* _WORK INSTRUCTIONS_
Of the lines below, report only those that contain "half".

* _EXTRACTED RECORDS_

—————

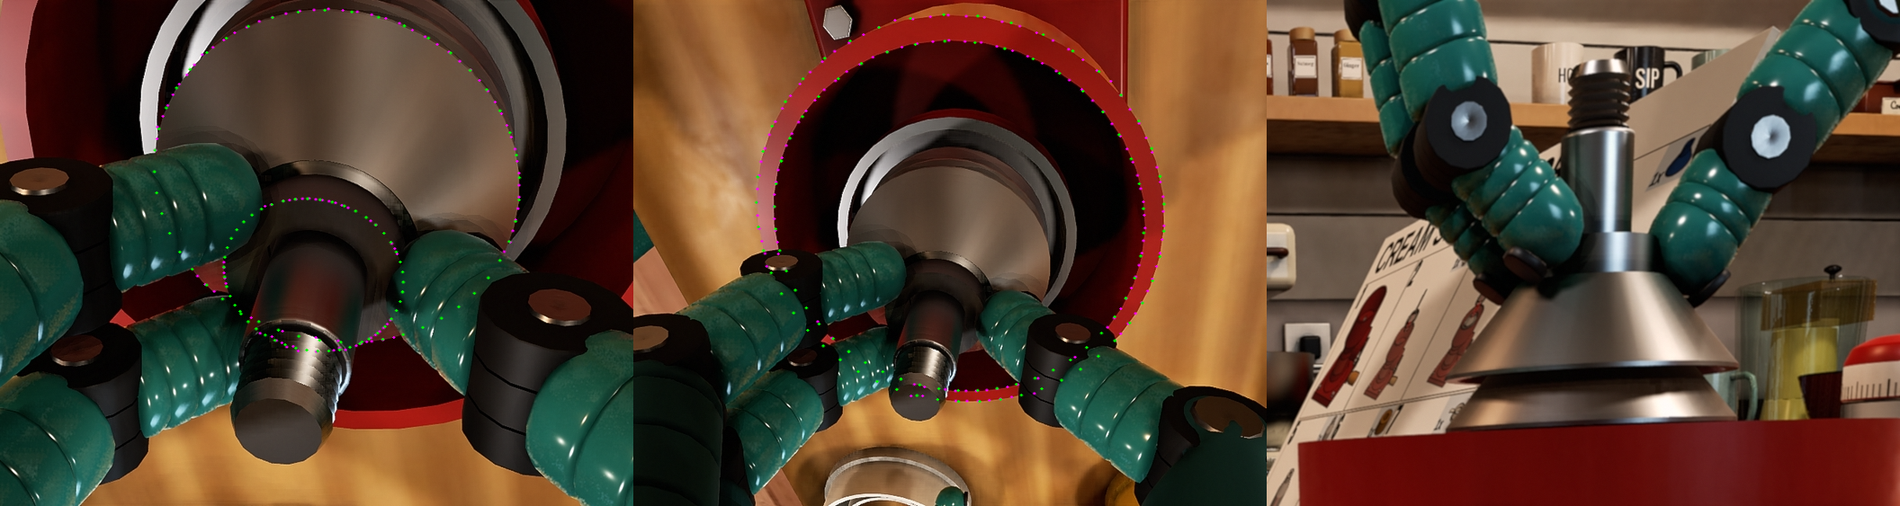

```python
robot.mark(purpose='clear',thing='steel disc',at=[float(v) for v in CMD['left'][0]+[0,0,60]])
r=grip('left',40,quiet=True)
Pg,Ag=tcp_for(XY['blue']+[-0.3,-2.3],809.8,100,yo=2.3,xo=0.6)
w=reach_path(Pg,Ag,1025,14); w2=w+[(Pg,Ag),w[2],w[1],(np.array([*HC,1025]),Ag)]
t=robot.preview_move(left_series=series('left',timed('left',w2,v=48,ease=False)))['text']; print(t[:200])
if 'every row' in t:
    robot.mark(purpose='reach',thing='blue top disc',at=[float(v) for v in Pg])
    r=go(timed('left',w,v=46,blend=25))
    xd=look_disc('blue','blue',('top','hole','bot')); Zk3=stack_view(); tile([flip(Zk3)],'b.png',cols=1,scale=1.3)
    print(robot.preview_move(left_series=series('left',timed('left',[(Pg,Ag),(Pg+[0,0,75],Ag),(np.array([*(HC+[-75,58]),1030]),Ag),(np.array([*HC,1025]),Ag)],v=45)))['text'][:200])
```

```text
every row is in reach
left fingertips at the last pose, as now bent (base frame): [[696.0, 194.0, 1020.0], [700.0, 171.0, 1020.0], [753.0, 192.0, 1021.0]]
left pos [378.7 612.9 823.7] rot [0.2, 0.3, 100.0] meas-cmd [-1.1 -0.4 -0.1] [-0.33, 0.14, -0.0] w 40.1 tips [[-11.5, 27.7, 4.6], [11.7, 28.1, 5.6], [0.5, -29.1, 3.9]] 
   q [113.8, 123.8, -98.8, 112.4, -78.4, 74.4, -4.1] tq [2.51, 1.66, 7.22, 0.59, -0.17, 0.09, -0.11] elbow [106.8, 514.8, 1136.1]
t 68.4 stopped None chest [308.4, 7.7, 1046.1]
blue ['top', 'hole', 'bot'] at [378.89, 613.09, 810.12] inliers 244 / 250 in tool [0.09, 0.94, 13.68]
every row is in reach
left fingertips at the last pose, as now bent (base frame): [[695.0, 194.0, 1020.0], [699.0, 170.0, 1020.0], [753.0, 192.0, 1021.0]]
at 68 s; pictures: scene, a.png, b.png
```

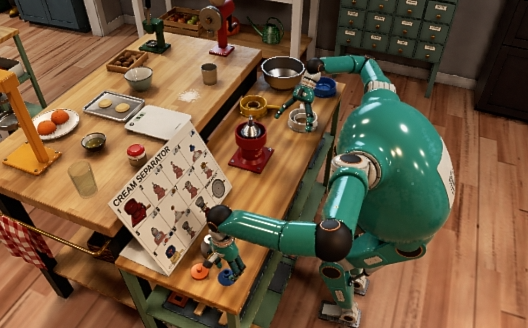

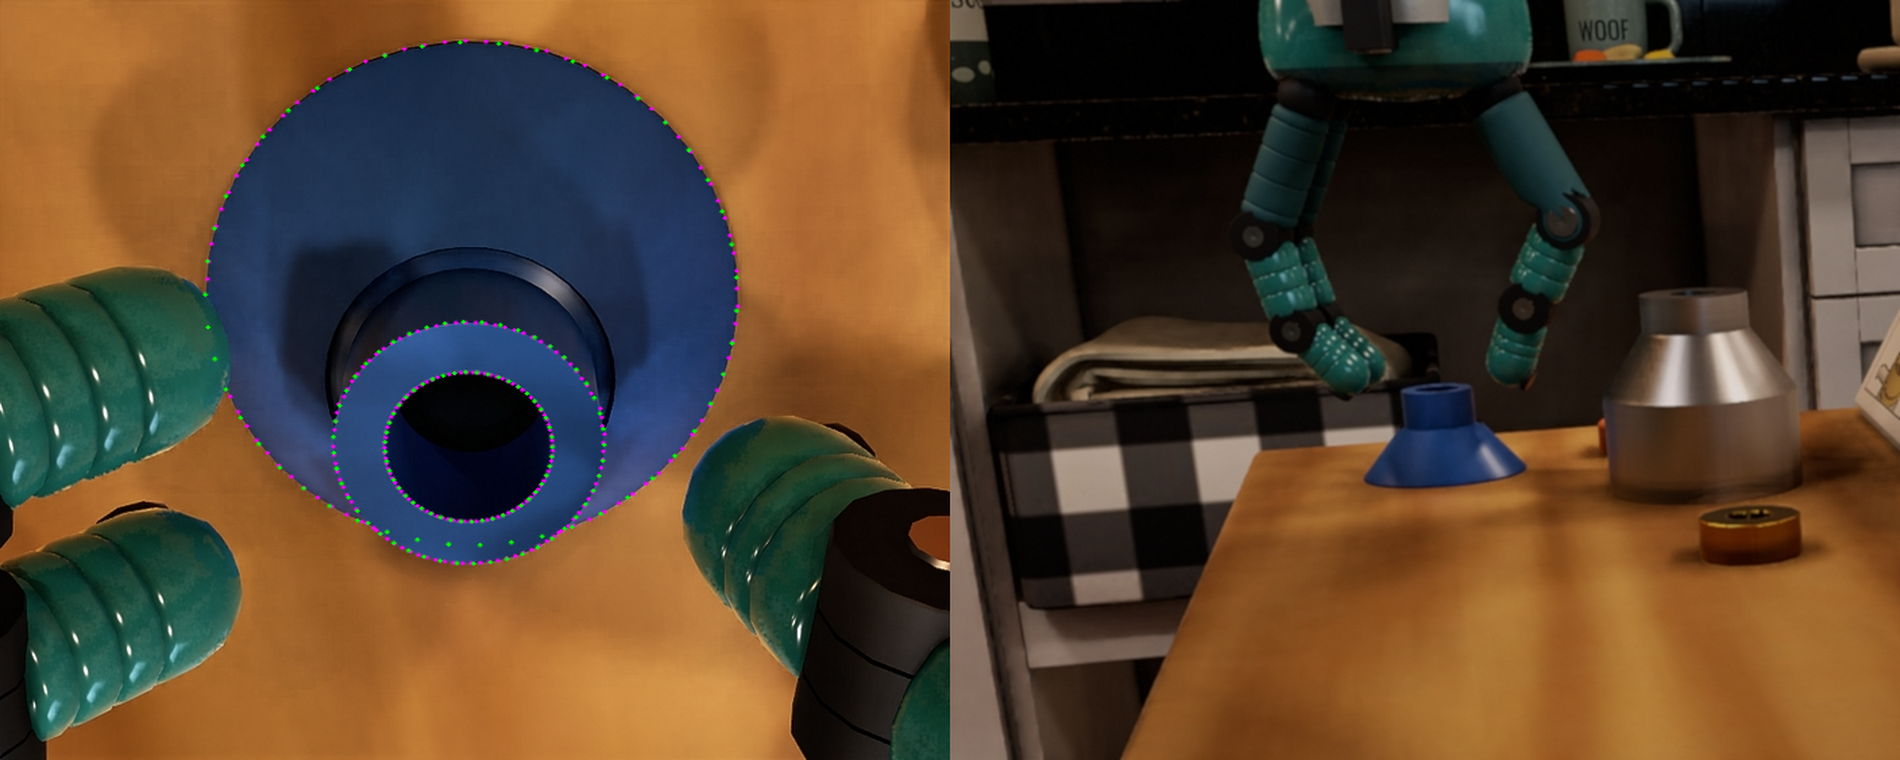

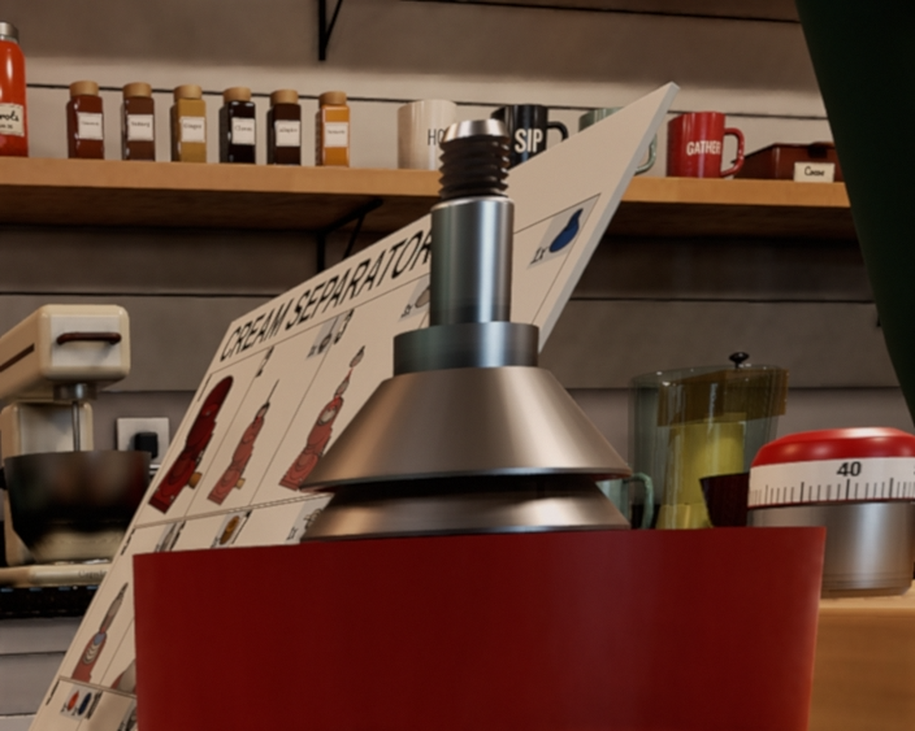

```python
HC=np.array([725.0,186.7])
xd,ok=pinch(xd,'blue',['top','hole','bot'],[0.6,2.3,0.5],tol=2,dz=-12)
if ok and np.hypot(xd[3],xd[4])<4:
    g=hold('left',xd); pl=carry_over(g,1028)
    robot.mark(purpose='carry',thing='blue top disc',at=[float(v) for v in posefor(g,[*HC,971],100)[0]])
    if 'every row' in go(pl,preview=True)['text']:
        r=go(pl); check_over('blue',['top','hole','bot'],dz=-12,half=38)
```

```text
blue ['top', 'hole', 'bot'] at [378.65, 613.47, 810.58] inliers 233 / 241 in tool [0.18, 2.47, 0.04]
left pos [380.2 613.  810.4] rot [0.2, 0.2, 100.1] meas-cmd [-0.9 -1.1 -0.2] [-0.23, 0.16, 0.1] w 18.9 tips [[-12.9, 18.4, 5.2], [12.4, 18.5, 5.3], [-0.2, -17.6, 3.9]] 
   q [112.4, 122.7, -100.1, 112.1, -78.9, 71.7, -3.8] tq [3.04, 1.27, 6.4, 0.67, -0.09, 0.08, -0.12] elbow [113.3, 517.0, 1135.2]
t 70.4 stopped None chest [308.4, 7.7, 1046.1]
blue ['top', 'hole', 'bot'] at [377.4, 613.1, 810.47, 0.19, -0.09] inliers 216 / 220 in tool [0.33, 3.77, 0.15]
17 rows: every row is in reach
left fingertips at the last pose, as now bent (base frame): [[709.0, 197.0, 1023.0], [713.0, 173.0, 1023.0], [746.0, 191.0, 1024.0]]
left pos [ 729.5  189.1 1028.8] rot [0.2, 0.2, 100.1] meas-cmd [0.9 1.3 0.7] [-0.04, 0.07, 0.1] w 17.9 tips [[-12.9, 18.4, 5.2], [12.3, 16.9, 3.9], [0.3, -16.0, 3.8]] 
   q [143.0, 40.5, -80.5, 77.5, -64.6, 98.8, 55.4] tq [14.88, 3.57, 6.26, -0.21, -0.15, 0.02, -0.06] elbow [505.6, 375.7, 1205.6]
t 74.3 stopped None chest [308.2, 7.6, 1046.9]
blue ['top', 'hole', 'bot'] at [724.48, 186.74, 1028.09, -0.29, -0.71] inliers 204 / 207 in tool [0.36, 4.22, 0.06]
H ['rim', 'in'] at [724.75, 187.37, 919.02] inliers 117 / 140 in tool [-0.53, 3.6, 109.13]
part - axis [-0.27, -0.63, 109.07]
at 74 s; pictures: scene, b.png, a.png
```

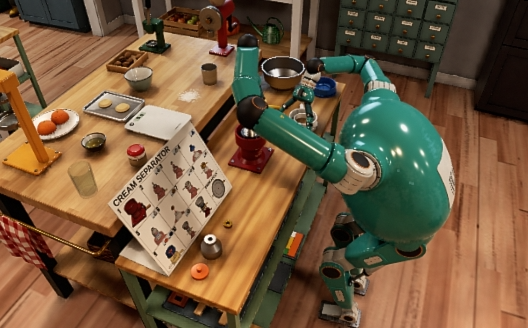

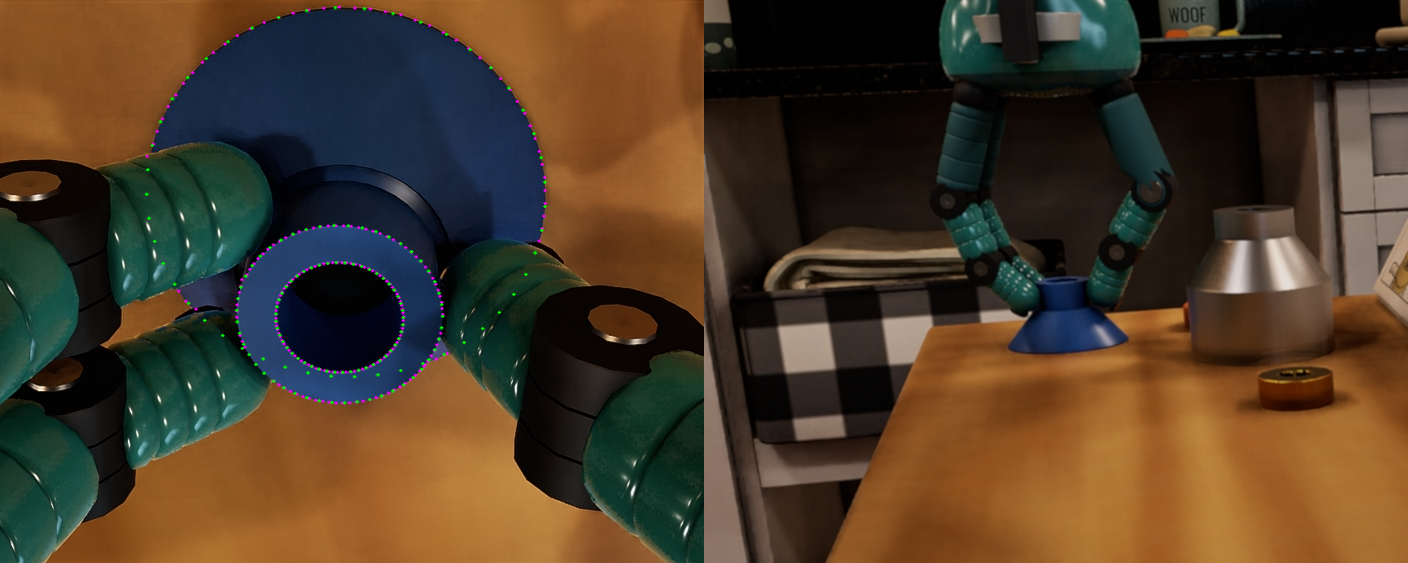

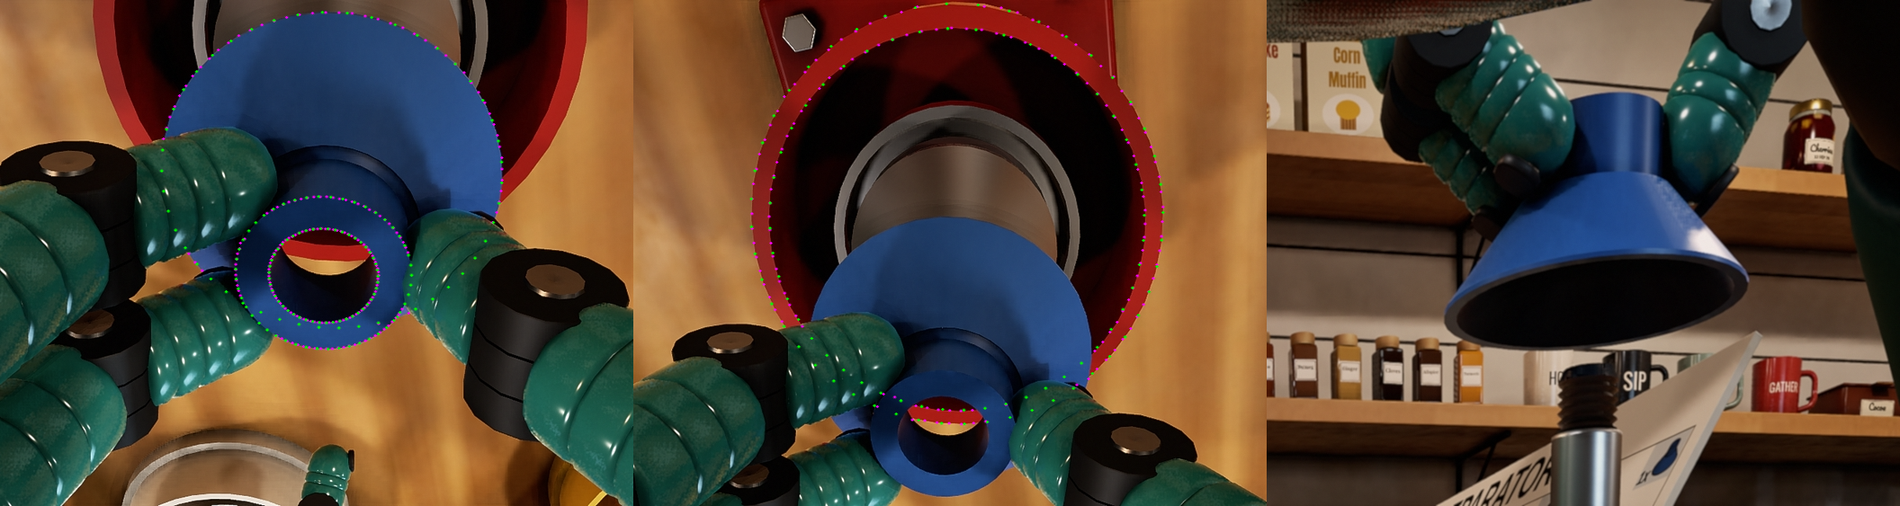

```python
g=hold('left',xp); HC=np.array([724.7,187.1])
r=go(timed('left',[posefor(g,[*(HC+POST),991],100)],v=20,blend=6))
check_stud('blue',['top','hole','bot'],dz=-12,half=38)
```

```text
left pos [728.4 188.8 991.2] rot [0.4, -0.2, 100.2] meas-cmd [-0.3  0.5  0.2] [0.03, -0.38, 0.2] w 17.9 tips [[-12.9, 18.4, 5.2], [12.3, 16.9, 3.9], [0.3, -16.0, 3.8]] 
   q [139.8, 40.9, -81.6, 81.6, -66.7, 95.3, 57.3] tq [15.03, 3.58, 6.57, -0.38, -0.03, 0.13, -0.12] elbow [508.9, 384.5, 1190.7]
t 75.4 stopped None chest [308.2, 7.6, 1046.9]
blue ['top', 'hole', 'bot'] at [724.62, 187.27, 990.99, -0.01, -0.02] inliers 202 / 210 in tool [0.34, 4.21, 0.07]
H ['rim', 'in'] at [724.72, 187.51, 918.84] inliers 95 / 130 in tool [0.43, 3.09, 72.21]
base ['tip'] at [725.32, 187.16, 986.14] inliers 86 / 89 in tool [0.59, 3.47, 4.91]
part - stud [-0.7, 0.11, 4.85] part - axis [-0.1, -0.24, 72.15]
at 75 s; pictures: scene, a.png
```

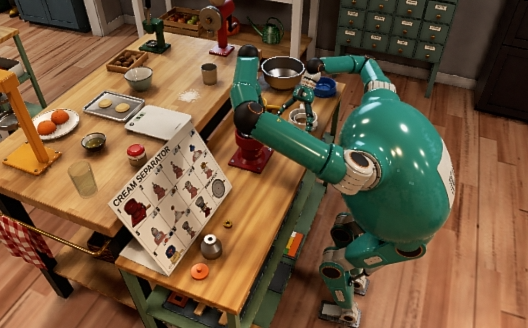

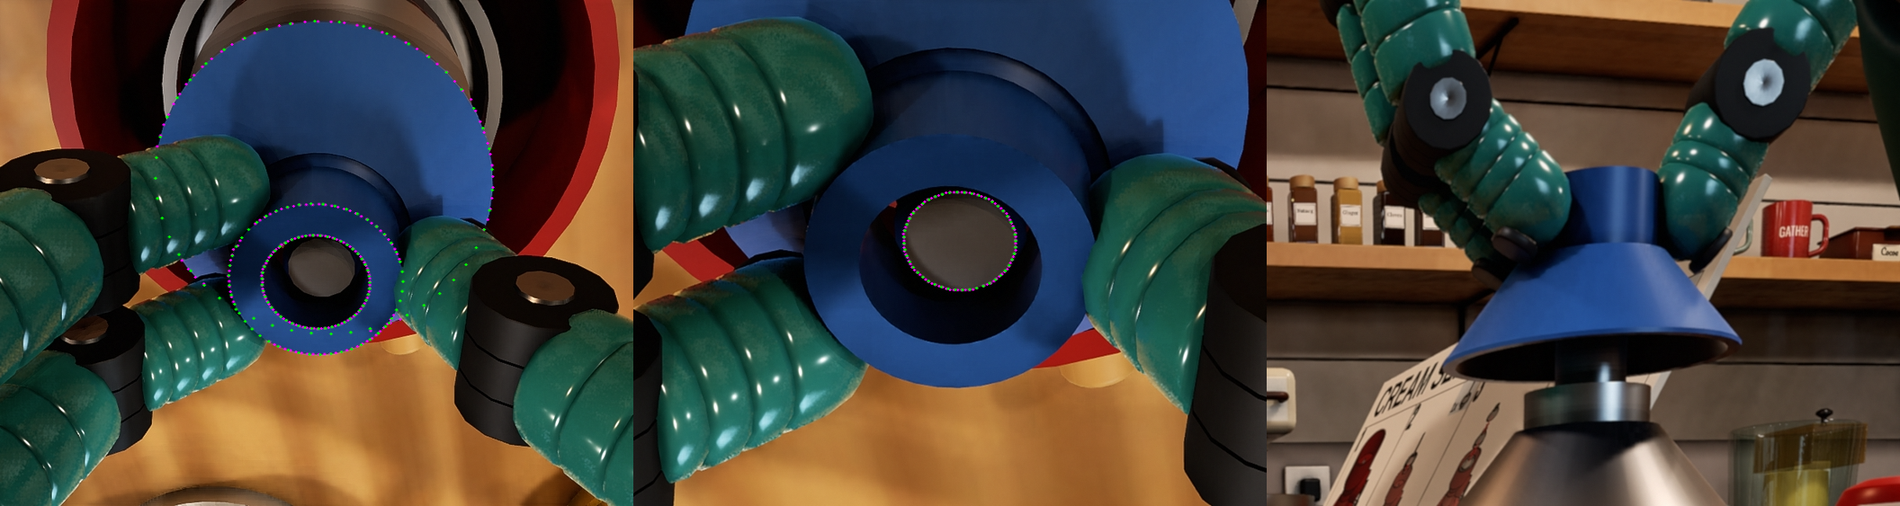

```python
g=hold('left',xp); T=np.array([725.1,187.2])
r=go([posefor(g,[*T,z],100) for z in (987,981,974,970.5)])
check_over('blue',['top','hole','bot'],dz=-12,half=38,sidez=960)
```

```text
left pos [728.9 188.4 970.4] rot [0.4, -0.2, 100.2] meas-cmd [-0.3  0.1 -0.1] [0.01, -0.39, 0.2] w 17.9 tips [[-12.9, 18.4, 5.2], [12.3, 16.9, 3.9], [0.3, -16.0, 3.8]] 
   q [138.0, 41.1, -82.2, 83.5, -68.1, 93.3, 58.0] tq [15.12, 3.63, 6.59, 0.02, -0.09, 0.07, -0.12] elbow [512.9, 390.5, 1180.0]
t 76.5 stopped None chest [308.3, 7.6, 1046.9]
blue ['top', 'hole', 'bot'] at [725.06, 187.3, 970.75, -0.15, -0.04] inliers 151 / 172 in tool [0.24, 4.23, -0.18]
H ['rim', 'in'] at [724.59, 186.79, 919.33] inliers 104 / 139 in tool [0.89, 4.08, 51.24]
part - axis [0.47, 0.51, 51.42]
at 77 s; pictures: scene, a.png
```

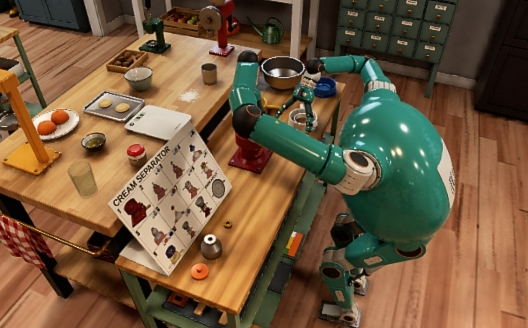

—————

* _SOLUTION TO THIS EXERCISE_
        r=go(pl); check_over('blue',['top','hole','bot'],dz=-12,half=38)
check_stud('blue',['top','hole','bot'],dz=-12,half=38)
check_over('blue',['top','hole','bot'],dz=-12,half=38,sidez=960)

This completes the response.